Valls, Castaner, Darmanin, c'est la trilogie des hommes ridicules. Deux d'entre eux ont déjà sombré dans l'oubli. Un tel forçage crée une sorte de dissonance entre l'idéal type du président autoritaire et le fait qu'on voit bien qu'il ne tient rien. Le discrédit qui le frappe tient à cette accumulation de signes d'une autorité qu'on pourrait qualifier d'impuissante. Car il est dans l'essence du pouvoir monarchique de s'étaler, de s'afficher bruyamment.
La posture du «volontarisme» impuissant est la forme que prend la volonté politique lorsque le pouvoir est privé de ses moyens d'agir. Mais sa crédibilité est gagée sur la puissance effective de l'État. Si cette volonté affichée n'est pas suivie d'effets, le volontarisme est démasqué comme une posture.

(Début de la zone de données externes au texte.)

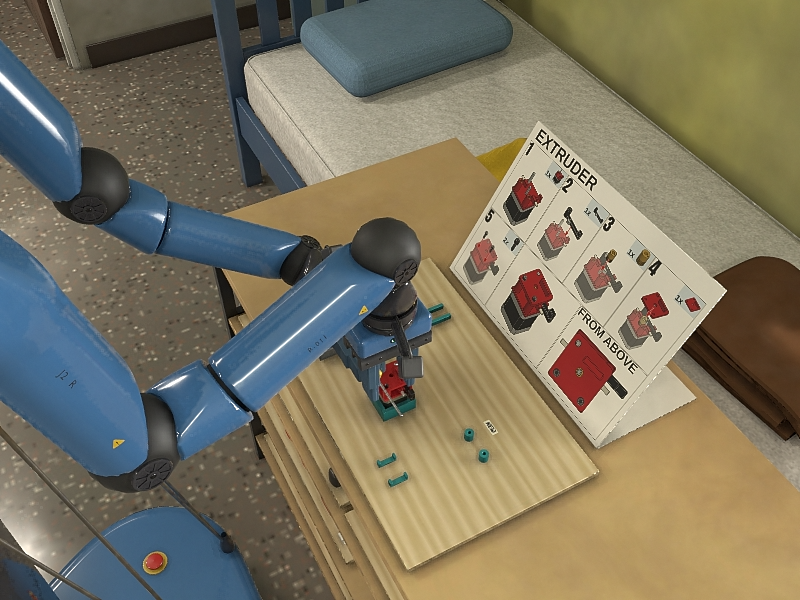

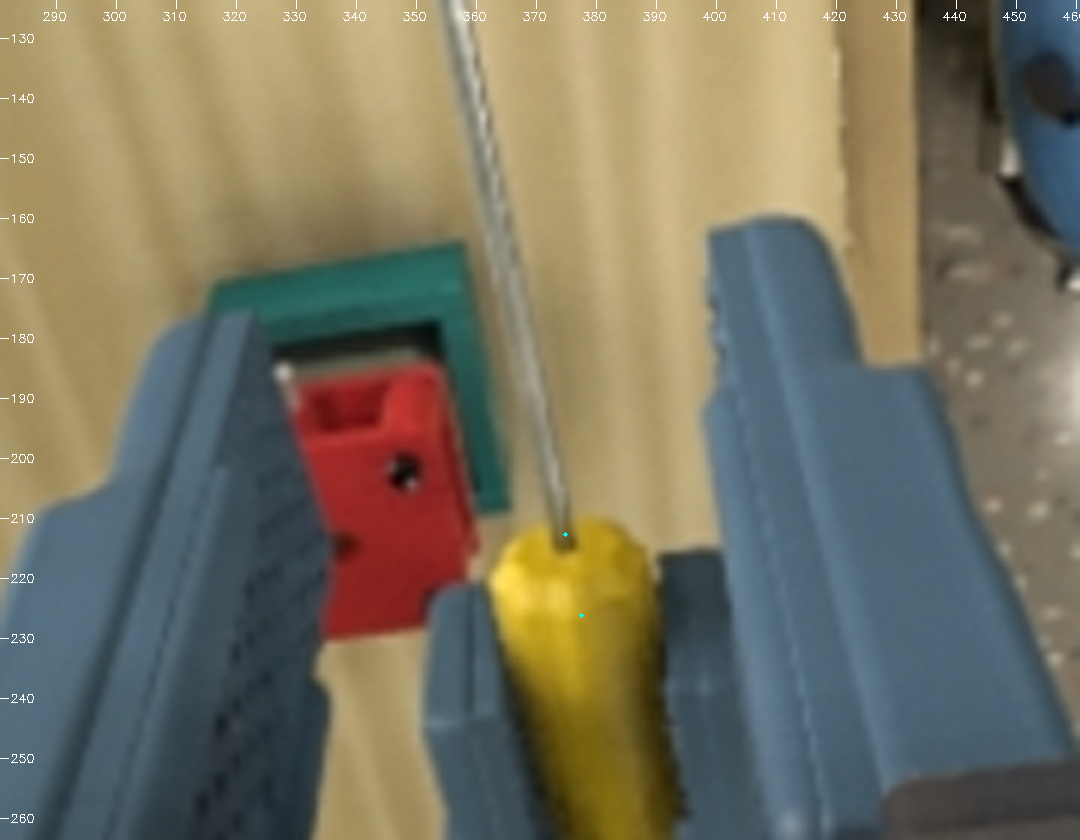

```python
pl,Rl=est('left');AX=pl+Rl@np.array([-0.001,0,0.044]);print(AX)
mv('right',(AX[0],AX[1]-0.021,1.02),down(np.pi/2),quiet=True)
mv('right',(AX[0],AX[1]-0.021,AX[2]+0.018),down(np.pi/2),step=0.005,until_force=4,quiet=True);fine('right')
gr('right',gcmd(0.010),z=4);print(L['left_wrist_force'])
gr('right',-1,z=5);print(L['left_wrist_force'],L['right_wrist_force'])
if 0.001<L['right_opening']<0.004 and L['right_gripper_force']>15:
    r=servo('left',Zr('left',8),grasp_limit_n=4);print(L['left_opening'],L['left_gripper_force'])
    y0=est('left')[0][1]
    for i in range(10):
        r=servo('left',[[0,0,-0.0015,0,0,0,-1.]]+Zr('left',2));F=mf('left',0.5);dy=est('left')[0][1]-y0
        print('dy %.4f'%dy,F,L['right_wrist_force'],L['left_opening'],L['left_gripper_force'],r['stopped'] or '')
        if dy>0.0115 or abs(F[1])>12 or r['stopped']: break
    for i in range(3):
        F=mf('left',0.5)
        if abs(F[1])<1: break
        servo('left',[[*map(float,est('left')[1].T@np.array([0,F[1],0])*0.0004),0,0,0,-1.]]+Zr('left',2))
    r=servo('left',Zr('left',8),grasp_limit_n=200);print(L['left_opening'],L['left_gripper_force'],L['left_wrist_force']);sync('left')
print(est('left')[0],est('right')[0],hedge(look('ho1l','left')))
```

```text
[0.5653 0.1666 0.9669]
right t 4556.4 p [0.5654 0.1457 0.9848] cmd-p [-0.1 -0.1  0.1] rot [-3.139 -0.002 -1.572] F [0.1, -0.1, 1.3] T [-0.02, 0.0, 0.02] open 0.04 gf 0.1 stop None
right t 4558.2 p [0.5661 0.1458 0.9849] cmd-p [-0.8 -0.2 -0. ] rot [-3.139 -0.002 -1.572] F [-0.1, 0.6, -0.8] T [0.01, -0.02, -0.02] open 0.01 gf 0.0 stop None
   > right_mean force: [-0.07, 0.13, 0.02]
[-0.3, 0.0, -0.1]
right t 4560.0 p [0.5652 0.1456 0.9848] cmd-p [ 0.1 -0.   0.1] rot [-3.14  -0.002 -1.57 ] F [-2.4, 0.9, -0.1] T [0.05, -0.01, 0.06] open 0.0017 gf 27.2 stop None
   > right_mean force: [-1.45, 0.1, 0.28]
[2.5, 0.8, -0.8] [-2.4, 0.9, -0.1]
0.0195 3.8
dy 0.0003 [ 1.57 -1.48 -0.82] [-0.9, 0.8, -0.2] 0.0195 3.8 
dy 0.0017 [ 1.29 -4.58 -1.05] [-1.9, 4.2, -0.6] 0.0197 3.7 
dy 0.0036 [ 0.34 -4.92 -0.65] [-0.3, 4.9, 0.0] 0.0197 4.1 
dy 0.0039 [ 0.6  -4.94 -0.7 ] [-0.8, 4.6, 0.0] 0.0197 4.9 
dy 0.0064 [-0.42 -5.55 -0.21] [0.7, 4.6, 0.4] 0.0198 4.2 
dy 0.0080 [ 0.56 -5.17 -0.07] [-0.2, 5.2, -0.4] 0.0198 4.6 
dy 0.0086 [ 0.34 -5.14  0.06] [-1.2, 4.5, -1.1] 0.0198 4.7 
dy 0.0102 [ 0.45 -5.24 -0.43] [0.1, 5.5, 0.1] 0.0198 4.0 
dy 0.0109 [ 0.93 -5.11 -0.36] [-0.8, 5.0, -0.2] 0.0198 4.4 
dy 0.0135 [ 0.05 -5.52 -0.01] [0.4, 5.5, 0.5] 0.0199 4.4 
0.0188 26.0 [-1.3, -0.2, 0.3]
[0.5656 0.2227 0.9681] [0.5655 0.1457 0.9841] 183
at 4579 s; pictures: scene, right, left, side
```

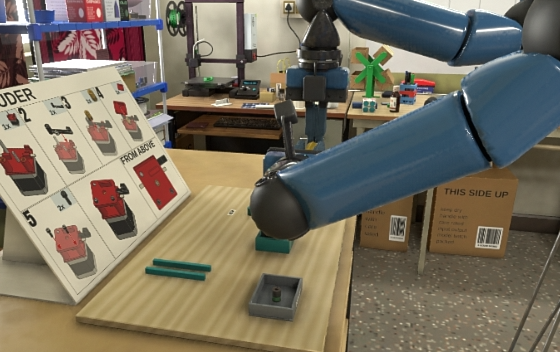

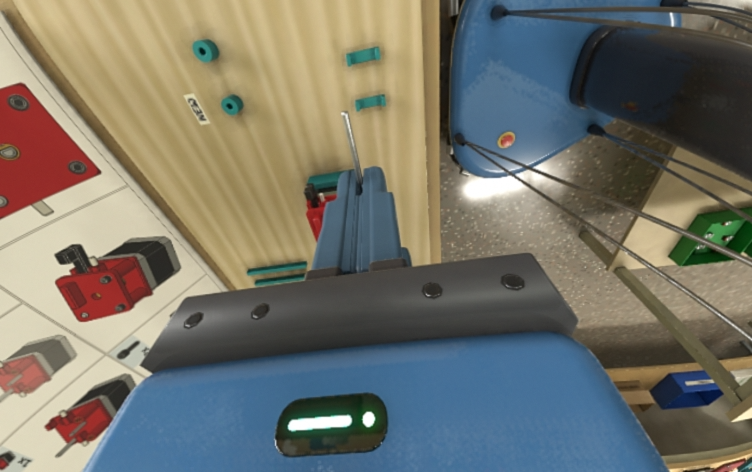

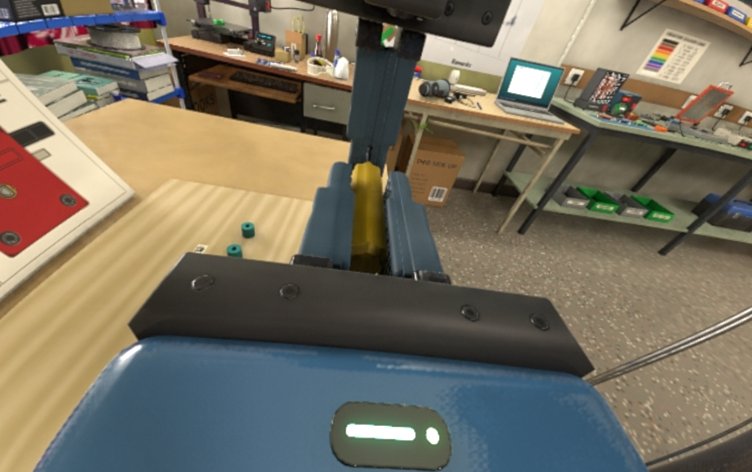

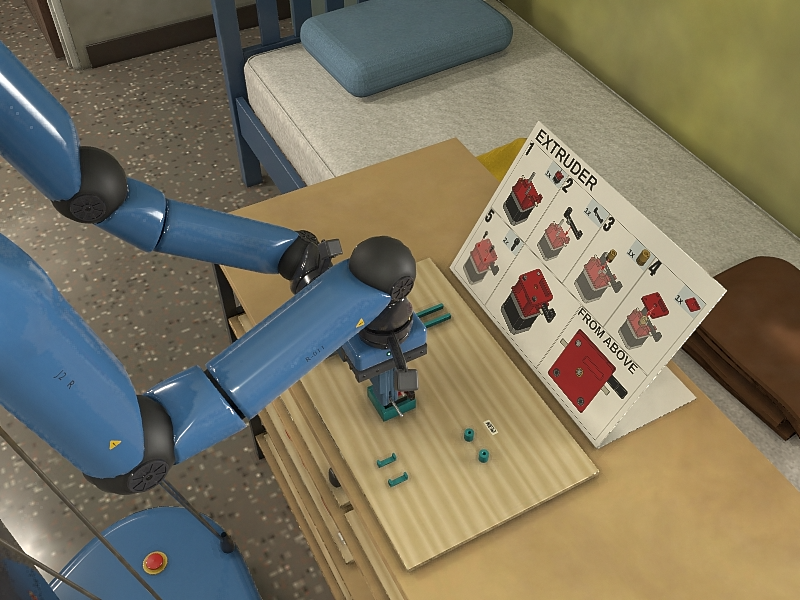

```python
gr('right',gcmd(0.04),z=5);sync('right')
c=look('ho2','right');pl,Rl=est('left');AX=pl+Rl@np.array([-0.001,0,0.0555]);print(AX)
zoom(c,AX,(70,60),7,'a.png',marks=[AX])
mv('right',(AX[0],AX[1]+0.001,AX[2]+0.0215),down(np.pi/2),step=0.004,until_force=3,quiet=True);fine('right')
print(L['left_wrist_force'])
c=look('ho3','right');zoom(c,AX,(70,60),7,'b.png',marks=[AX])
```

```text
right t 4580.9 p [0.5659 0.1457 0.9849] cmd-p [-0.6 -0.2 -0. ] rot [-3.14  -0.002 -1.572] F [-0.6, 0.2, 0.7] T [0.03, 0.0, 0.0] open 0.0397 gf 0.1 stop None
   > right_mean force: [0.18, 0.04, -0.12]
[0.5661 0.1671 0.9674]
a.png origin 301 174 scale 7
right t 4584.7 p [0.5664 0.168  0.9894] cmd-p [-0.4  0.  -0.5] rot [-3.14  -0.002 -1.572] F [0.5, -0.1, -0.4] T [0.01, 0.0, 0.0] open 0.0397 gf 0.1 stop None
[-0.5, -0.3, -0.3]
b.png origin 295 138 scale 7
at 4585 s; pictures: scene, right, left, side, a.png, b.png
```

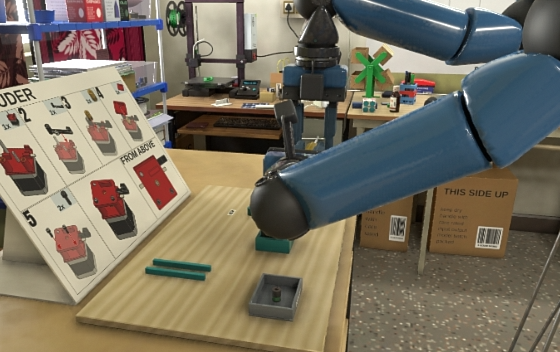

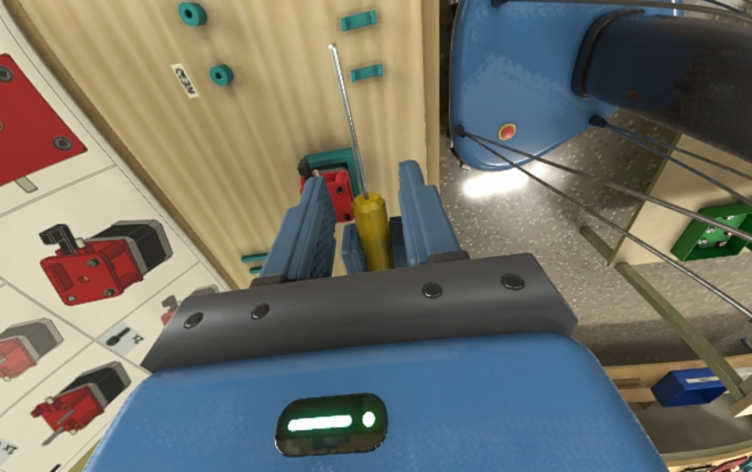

Les postures martiales cherchent à combler une demande d'autorité, à satisfaire un désir de protection qui est l'autre face de la souveraineté perdue de l'État. On croyait l'exercice réservé à Manuel Valls; Emmanuel Macron, après s'en être distingué, est retombé dans le même travers. Pour lui, la société est quelque chose qu'il faut forcer à tout prix, par tous les moyens, tout en donnant à voir le spectacle de ce forçage pour que le peuple y prenne goût. C'est le secret éventé du macronisme que viennent de sanctionner les élections législatives. L'après Macron a commencé.